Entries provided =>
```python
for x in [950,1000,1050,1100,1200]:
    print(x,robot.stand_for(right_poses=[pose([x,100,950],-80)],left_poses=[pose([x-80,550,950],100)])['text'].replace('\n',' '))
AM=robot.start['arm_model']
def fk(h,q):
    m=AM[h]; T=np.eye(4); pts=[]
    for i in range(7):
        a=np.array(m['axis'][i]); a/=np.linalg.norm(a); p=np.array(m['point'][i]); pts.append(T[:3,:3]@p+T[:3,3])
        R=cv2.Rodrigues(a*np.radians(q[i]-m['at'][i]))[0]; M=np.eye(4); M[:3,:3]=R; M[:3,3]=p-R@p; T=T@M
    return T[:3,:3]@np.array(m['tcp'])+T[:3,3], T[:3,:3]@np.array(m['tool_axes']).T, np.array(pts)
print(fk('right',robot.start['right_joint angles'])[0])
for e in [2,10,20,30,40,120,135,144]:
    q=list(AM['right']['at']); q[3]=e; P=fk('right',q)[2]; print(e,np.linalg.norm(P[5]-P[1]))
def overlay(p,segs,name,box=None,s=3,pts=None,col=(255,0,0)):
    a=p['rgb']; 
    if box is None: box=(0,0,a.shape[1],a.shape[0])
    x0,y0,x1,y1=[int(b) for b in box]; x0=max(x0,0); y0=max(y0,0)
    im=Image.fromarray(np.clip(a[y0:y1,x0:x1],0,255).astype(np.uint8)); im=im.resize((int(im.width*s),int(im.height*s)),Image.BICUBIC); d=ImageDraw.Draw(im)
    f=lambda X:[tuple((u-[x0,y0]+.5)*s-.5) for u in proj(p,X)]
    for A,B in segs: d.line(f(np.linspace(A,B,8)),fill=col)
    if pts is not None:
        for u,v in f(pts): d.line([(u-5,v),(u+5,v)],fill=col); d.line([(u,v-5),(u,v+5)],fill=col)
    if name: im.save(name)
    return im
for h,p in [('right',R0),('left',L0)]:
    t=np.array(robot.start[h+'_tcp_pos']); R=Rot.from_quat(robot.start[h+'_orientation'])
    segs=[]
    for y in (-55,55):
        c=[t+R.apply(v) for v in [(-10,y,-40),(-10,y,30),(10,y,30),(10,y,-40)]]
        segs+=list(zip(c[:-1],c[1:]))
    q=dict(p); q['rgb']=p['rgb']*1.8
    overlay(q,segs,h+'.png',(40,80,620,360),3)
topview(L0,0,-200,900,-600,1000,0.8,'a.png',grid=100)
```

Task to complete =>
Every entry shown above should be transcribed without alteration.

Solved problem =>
```python
for x in [950,1000,1050,1100,1200]:
    print(x,robot.stand_for(right_poses=[pose([x,100,950],-80)],left_poses=[pose([x-80,550,950],100)])['text'].replace('\n',' '))
AM=robot.start['arm_model']
def fk(h,q):
    m=AM[h]; T=np.eye(4); pts=[]
    for i in range(7):
        a=np.array(m['axis'][i]); a/=np.linalg.norm(a); p=np.array(m['point'][i]); pts.append(T[:3,:3]@p+T[:3,3])
        R=cv2.Rodrigues(a*np.radians(q[i]-m['at'][i]))[0]; M=np.eye(4); M[:3,:3]=R; M[:3,3]=p-R@p; T=T@M
    return T[:3,:3]@np.array(m['tcp'])+T[:3,3], T[:3,:3]@np.array(m['tool_axes']).T, np.array(pts)
print(fk('right',robot.start['right_joint angles'])[0])
for e in [2,10,20,30,40,120,135,144]:
    q=list(AM['right']['at']); q[3]=e; P=fk('right',q)[2]; print(e,np.linalg.norm(P[5]-P[1]))
def overlay(p,segs,name,box=None,s=3,pts=None,col=(255,0,0)):
    a=p['rgb']; 
    if box is None: box=(0,0,a.shape[1],a.shape[0])
    x0,y0,x1,y1=[int(b) for b in box]; x0=max(x0,0); y0=max(y0,0)
    im=Image.fromarray(np.clip(a[y0:y1,x0:x1],0,255).astype(np.uint8)); im=im.resize((int(im.width*s),int(im.height*s)),Image.BICUBIC); d=ImageDraw.Draw(im)
    f=lambda X:[tuple((u-[x0,y0]+.5)*s-.5) for u in proj(p,X)]
    for A,B in segs: d.line(f(np.linspace(A,B,8)),fill=col)
    if pts is not None:
        for u,v in f(pts): d.line([(u-5,v),(u+5,v)],fill=col); d.line([(u,v-5),(u,v+5)],fill=col)
    if name: im.save(name)
    return im
for h,p in [('right',R0),('left',L0)]:
    t=np.array(robot.start[h+'_tcp_pos']); R=Rot.from_quat(robot.start[h+'_orientation'])
    segs=[]
    for y in (-55,55):
        c=[t+R.apply(v) for v in [(-10,y,-40),(-10,y,30),(10,y,30),(10,y,-40)]]
        segs+=list(zip(c[:-1],c[1:]))
    q=dict(p); q['rgb']=p['rgb']*1.8
    overlay(q,segs,h+'.png',(40,80,620,360),3)
topview(L0,0,-200,900,-600,1000,0.8,'a.png',grid=100)
```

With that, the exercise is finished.